Electronic signatures, or eSignatures, come in various forms, all used to indicate agreement or approval on digital documents and transactions. Here are some common forms:

  • Authorizing actions through application login.
  • Signing with a stylus or finger on a digital tablet.
  • Entering a name into an email as a signatory.
  • Confirming agreement on a web page by clicking after verifying identity prompt.
  • Appending a digitized image of a handwritten signature.
  • Voice command.

Generally, electronic signatures are deemed to have the same evidential weight as the signatures referred to in this law if they comply with the provisions prescribed in the regulations. The operations of eSignature in Kuwait are regulated by Law No. 20 of 2014 on Electronic Transactions. The regulation categorizes these types of signatures into two:-

  • Standard (simple) Electronic Signature
  • Secure/Protected Electronic Signature

These signatures under Article 3 of the regulation are deemed to be equivalent to wet ink signatures and, with extension, legally valid. 

A simple electronic signature is defined as electronic data that takes the form of letters, numbers, symbols, signs or others. Such data is necessarily listed in, attached to or associated with an electronic document or record through electronic, digital, optical or other means. The data has a nature that identifies and distinguishes the person who signed the document or record.

Protected electronic signature [Secure electronic signature]: The electronic signature fulfilling the following conditions [under Article (19) of the regulation].

  • It must allow for the signatory to be identified.
  • It must be uniquely associated with the signatory.
  • It must be created using a reliable signing tool that is under the signatory’s sole control at the moment of signing.
  • It must enable the detection of any alterations to the data linked to the secure signature or to the connection between the signature and the signatory.

To be uniquely linked to the signatory

A secure electronic signature must be uniquely connected to the person who is using it. The signature must be uniquely made with methods that only the signer has access to, like a private key and confidential info, to verify their identity.

The use and incorporation remain in their sole control

The person using the secure electronic signature must have sole control over the means of creating the signature. Typically, this requires managing a key pair or two-factor authentication, with the signer exclusively holding the private key to prevent unauthorized signature forgery.

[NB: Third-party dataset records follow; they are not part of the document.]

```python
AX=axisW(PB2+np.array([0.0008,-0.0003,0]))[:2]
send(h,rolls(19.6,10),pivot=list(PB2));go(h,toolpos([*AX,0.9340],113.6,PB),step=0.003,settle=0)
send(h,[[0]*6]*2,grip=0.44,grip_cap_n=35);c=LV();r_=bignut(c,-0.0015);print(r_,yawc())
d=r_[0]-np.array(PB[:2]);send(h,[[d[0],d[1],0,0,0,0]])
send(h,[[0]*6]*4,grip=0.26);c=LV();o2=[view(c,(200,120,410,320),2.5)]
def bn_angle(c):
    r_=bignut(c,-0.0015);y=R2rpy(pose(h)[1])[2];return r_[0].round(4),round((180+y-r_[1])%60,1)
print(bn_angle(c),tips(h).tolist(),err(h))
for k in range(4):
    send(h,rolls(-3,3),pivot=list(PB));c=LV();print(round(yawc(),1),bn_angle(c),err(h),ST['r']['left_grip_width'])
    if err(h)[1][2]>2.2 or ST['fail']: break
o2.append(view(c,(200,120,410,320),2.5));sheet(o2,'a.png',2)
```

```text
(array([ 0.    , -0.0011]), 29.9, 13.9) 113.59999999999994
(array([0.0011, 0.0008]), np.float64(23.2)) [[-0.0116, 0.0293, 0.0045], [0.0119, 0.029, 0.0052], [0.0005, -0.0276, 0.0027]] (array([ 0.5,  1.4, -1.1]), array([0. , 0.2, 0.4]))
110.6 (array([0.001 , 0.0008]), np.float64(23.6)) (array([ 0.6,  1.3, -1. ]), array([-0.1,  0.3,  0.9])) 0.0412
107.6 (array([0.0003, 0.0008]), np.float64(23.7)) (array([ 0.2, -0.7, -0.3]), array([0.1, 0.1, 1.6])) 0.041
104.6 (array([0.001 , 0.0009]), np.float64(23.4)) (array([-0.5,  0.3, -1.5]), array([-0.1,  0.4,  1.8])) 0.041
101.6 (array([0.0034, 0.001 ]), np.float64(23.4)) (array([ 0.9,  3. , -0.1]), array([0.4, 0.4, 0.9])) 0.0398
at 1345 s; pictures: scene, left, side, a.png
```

Able to identify the person using the technological process

The process used to create the signature must be capable of identifying the person signing. This may include the use of a biometric signature, a Personal Identification Number (PIN), an email address or even a company registration number.

Easy to track down any alterations made after signing

It is essential to preserve the authenticity of the signed document. Modifications made to the document post-signature should be identifiable. This is commonly accomplished through an audit trail. Audit trails record the signer’s IP address, timestamps of key signing events, and location, providing proof of identity, timing, and place of signature. This will also help to establish any alterations made to the signature.

Summary
Type of signature Section of statute Unique features Other Considerations
Art. 4
Standard Electronic signatures Law No. 20 of 2014 Concerning Electronic Transaction

Article 1
  • No unique feature other than electronic data
Consent may be inferred by conduct but must be expressed in the case of a government entity.
Protected/Secure Electronic Signature
  • Uniquely linked to the signatory,
  • Can identify the signatory,
  • Created using means that the signatory can maintain their own control.
  • Linked to the data it relates to so that any subsequent change to the data is detectable.
The acknowledgement of electronic signatures by law varies depending on the type of document being executed. Therefore, electronic signatures are suitable for some transactions and applications but only for some. Below is a digest of this matter, accompanied by a succinct chart detailing the relevant transactions.
Documents that can be signed

Electronic signatures can be employed to affix signatures and provide countersignatures on a diverse array of documents, such as:

  • Human Resources
  • Procurement
  • Non-Disclosure Agreements (assuming they are contracts, not formal deeds)
  • Public petitions
  • Internal correspondences
  • Insurance Industry
  • Educational Field
  • Offer letters
Exceptions

In limiting the applicability of Electronic Signature, the Law No. 20 of 2014 Concerning Electronic Transactions stipulates under Article 2 that eSignatures cannot be used in

  • Transactions and issues related to personal status, endowment, and wills,
  • Real estate title deeds and the resulting original or consequential real rights,
  • Promissory notes and negotiable bills of exchange, and
  • Any transaction that the law requires to be expressed in a written document or to be documented or the making of which is subject to a specific provision in another law.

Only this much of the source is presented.